Forced laborers in their beds. A man stands in front. Photo.

After lying unorganized for almost 70 years, the so-called Todt archive was made available for research in 2011. The archive contains 440 shelf meters of historical material and is kept in the National Archives in Oslo. this was the starting point for The Norwegian Museum of Science and Technology , together with historians from the Norwegian University of Science and Technology, NTNU, to initiate a major research project on Organization Todt and forced labor in Norway during the Second World War. The project is financed by the Research Council of Norway.

The exhibition, which opened at The Norwegian Museum of Science and Technology in February 2017, was developed within the framework of the research project. At the same time, the museum has endeavored to make room for other perspectives and approaches than the research project is based on. People with backgrounds from several different disciplines, fields and professional traditions have been involved in the work on the exhibition.

In addition to historians, the museum has collaborated with archaeologists, architects, historians of ideas, museologists and artists. The exhibition's design has been created in close collaboration with scenographers from the Academy of Performing Arts at Østfold University College. The work with the exhibition has always aimed to contribute to the development of methods that combine research, dissemination and administration tasks in new ways.
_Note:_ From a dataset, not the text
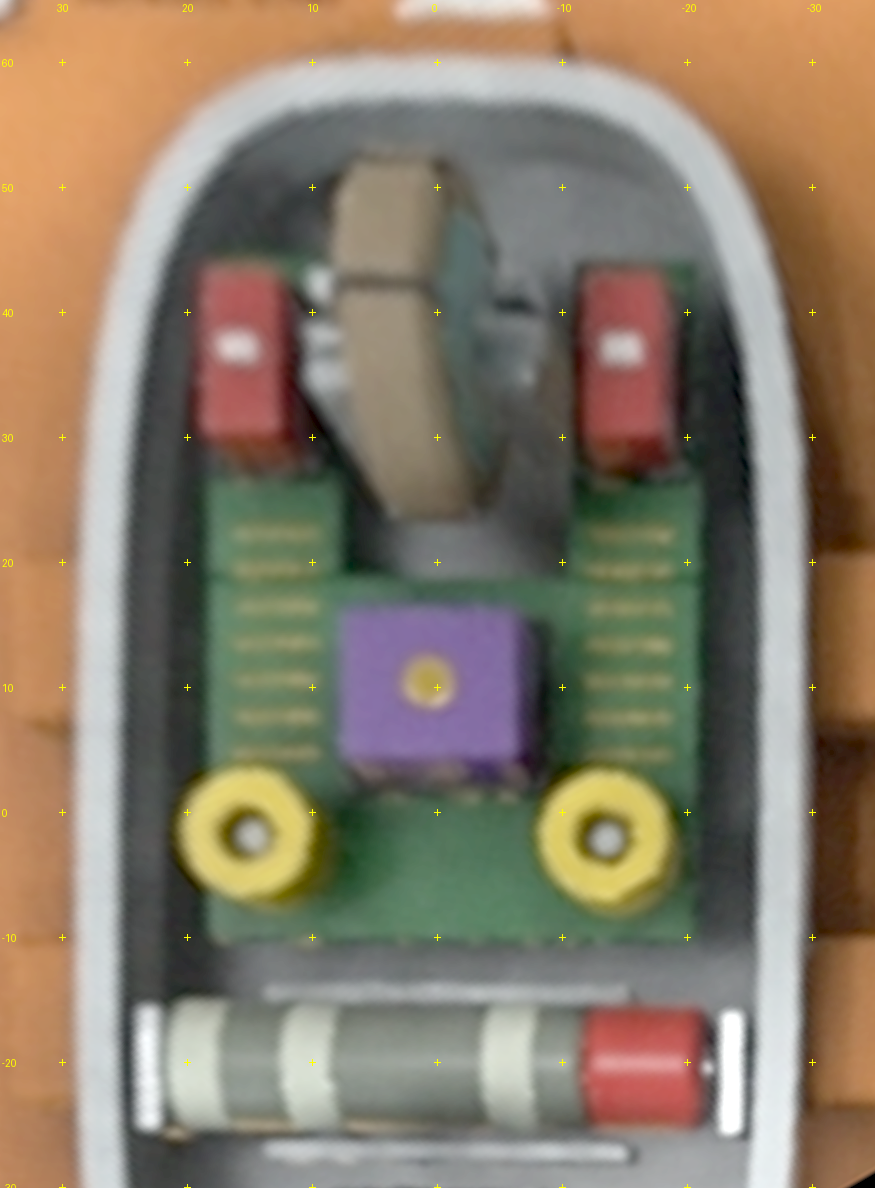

Right from the start, dissemination work has played a major role. The museum has organized debate meetings and workshops and contributed to a documentary film about forced labour. A year and a half before the exhibition's official opening, a smaller part of the exhibition was made available to the public. The ambition was to bring researchers, various interested parties and the general public into the exhibition, while it was still being prepared. In this way, the museum wanted to create engagement and publicity around the exhibition and its theme, while at the same time entering into a dynamic and binding dialogue with its surroundings.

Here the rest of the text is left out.